How Google’s New Fake Call Detection Uses RCS to Block Scam Calls on Android

Which Android phones get fake call detection and what you need

Fake call detection Android support is rolling out globally in June to devices running Android 12 or newer, starting with Google Pixel phones. To use it, both people on the call must have Phone by Google installed as their dialer, along with the Google Contacts and Google Messages apps. RCS must also be enabled in Google Messages so that the encrypted back-channel can carry the verification signals. The feature does not work with third-party dialers from other manufacturers yet, though Google notes the technology is open so different apps and device makers can adopt similar checks. This makes fake call detection part of a broader Android security features push at the platform level, rather than a standalone app. As more Android devices and calling apps add support, the protective net against spoofed numbers and Android scams should widen without users needing to change their habits much.
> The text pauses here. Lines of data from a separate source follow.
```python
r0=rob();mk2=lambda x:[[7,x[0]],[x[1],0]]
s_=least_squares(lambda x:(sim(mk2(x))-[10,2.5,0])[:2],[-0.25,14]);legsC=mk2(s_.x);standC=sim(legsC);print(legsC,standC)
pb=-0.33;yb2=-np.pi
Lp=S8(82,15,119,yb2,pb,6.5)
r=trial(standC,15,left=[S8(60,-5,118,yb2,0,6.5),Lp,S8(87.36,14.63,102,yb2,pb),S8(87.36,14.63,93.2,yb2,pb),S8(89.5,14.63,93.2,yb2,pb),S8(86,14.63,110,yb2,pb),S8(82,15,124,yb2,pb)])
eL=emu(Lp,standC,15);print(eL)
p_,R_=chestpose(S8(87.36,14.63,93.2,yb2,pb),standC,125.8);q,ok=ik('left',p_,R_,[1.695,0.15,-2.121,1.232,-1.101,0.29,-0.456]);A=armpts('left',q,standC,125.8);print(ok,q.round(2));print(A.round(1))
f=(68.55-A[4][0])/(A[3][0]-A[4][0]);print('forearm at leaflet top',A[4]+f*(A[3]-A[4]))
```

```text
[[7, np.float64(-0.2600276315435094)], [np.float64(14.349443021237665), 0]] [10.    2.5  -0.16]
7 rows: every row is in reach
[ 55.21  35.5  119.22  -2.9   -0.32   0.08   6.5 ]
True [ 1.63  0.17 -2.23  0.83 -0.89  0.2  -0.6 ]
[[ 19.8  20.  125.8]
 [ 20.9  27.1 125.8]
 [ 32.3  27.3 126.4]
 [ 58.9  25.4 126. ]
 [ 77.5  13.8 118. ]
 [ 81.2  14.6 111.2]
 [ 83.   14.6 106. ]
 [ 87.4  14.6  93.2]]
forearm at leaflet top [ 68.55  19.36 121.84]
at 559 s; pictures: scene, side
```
How this fits into Google’s wider anti-scam and safety toolkit

Google’s RCS-based fake call detection complements existing Android security features and Personal Safety tools, building a broader toolkit against scams that exploit trust in contacts. The same June Android Drop that introduces this feature also adds new options for kids under 13, such as showing emergency contacts and medical details on the lock screen and enabling car crash detection on supported devices. Together, these updates show Google treating Android as a security platform as much as a smartphone OS. Fake call detection focuses on blocking scams before they escalate, especially those that use AI voice cloning and spoofed caller ID to impersonate family members. By combining encrypted communication standards, system-wide Google call protection and concrete warnings at the moment of risk, Android is moving toward default Android scam blocking that works quietly in the background while leaving users in control of when to answer, trust or end a call.